Keys to aligning banking and customer interests in the United States
U.S. banks have a decisive role to play in minimizing their customers’ growing financial uncertainty. The time has come for the banking industry in the United States to become more involved in improving the financial health of its customers. This is one of the main conclusions set forth in the study “Making Outcomes Matter: An immodest Proposal for a New Consumer Financial Regulatory Paradigm” by researchers Todd H. Baker (Richard Paul Richman Center for Business, Law and Public Policy) and Corey Stone (Financial Health Network).
Even before the COVID-19 crisis, experts had already identified economic warning signs, as the report, “U.S. Financial Health Pulse 2019” published by Financial Health Network reveals. “In 2019, 29 percent of Americans were financially healthy, just one point higher than a year ago,” the document that predicted the impact of a possible crisis on family finances explained. “There are signs that many people are more vulnerable than they were a year ago. This is cause for concern, as speculation grows that the economic expansion may end soon”.

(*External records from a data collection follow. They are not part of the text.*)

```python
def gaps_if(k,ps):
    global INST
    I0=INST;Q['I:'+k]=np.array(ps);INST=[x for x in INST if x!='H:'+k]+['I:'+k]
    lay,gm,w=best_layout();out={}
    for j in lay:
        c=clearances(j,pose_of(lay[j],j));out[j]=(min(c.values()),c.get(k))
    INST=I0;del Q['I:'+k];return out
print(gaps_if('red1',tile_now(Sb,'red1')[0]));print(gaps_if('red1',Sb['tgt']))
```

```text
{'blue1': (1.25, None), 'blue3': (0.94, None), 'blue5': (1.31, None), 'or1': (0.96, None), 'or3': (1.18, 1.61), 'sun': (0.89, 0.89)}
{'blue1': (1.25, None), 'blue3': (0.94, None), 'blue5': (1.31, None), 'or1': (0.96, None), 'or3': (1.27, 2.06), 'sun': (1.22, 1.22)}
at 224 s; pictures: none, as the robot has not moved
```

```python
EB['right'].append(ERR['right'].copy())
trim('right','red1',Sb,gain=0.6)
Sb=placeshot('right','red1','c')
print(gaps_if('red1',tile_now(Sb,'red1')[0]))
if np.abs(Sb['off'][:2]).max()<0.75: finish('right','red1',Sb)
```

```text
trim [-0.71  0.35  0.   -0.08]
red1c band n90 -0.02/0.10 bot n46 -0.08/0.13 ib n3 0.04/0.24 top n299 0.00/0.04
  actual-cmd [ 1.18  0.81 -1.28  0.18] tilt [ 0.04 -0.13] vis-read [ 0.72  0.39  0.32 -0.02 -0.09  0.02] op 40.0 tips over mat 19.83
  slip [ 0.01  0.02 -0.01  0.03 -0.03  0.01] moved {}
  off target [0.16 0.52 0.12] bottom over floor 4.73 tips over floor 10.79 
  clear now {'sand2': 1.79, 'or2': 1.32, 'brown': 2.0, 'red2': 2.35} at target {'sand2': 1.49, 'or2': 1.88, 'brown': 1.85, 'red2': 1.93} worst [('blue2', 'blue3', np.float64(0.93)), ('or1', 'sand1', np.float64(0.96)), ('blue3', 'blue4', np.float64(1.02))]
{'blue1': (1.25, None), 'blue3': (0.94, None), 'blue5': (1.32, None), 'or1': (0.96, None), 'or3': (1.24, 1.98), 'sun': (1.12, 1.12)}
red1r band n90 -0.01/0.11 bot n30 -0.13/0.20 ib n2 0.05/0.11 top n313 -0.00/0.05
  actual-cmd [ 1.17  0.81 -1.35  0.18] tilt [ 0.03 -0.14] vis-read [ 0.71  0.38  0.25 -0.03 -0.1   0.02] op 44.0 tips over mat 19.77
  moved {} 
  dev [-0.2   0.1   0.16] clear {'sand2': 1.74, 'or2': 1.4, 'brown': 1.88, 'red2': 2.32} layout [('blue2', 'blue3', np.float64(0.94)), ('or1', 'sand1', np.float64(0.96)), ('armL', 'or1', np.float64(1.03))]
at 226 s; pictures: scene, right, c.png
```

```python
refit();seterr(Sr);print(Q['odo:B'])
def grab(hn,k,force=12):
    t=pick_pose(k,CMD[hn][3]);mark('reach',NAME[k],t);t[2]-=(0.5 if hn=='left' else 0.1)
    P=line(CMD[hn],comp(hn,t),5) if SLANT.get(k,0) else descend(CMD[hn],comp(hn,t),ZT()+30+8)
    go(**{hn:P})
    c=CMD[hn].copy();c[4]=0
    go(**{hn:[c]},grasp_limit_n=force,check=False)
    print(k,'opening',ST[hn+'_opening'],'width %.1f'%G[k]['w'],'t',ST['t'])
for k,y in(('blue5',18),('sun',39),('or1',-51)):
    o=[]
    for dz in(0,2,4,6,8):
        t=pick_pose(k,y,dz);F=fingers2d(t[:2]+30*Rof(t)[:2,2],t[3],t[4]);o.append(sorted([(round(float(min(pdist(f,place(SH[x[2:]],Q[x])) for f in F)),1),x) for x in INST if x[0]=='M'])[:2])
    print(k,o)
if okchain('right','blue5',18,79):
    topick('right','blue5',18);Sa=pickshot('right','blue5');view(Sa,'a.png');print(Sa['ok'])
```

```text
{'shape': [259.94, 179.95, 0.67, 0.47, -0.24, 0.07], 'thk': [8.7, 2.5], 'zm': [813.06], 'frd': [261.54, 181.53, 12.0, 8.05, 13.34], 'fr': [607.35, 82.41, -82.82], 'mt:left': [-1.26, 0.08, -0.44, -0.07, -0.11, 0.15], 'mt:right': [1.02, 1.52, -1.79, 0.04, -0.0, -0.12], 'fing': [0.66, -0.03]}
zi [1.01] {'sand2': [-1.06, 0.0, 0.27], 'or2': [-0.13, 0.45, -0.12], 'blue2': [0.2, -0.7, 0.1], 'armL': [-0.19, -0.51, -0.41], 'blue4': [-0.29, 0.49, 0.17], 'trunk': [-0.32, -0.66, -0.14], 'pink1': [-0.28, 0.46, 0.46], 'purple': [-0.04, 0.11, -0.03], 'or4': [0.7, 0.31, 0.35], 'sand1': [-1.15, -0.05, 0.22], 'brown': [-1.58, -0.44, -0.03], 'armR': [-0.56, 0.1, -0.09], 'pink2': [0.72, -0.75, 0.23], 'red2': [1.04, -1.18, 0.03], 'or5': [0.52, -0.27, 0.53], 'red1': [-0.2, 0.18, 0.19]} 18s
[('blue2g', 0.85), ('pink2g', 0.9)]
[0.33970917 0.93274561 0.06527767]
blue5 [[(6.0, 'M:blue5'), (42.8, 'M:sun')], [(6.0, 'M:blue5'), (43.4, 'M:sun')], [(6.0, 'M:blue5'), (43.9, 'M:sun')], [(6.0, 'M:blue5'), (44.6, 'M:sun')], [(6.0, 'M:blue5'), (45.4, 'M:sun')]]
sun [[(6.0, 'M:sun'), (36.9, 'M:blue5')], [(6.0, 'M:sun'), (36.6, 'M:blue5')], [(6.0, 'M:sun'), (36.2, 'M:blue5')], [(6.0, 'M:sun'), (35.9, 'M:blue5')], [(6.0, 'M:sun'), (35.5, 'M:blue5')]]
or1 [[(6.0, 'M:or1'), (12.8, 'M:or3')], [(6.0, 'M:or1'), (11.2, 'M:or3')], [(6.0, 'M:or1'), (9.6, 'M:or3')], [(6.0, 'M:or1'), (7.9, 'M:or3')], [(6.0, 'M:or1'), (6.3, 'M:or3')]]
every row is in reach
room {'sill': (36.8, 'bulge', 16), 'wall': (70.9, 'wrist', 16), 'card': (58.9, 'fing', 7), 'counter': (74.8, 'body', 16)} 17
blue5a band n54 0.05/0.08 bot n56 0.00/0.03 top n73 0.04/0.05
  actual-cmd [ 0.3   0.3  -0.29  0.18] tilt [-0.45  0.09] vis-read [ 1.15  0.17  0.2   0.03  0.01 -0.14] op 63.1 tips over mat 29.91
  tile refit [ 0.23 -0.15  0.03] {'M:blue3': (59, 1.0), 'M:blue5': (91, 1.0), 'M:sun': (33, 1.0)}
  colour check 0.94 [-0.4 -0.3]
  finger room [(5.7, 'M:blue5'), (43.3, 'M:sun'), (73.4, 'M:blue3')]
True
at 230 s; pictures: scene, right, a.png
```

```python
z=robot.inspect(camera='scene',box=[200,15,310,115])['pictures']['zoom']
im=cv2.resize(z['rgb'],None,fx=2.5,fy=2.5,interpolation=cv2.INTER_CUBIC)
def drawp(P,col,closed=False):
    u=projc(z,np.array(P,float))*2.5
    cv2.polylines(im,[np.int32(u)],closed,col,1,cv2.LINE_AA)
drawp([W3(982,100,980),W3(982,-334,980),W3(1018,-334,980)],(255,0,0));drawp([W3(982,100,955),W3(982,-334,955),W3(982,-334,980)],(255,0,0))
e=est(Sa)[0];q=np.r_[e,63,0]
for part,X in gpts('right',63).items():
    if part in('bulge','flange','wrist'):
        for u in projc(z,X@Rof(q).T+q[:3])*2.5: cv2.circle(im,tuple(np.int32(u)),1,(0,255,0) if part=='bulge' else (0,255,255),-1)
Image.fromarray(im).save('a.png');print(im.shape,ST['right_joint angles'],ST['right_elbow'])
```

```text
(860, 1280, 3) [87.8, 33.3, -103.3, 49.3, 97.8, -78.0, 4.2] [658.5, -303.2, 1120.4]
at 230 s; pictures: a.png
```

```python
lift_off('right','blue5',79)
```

These predictions have come to pass. In a context of growing financial vulnerability, now exacerbated by a global pandemic, Baker and Stone's study emphasizes the critical role of the financial sector, which, now more than ever, must offer products and services designed to improve their customers’ financial health. In practice, however, this is not always the case. According to the report, “each supplier optimizes its consumer relationships based on profitability”. Thus, when faced with economic distress, customs who are pressured could make quick financial decisions that would be beneficial to the provider but that could lead to “suboptimal outcomes for all consumers and high levels of financial insecurity among the most vulnerable populations.”
Technology solutions
Despite legislative efforts to protect the American general public and their finances, it is true that, as per the report, there is still room for improvement in “advancing the interests of consumers, particularly more vulnerable lower-income consumers.” The fundamental cause of these unsatisfactory outcomes stems from a lack of data and information about the results of product usage.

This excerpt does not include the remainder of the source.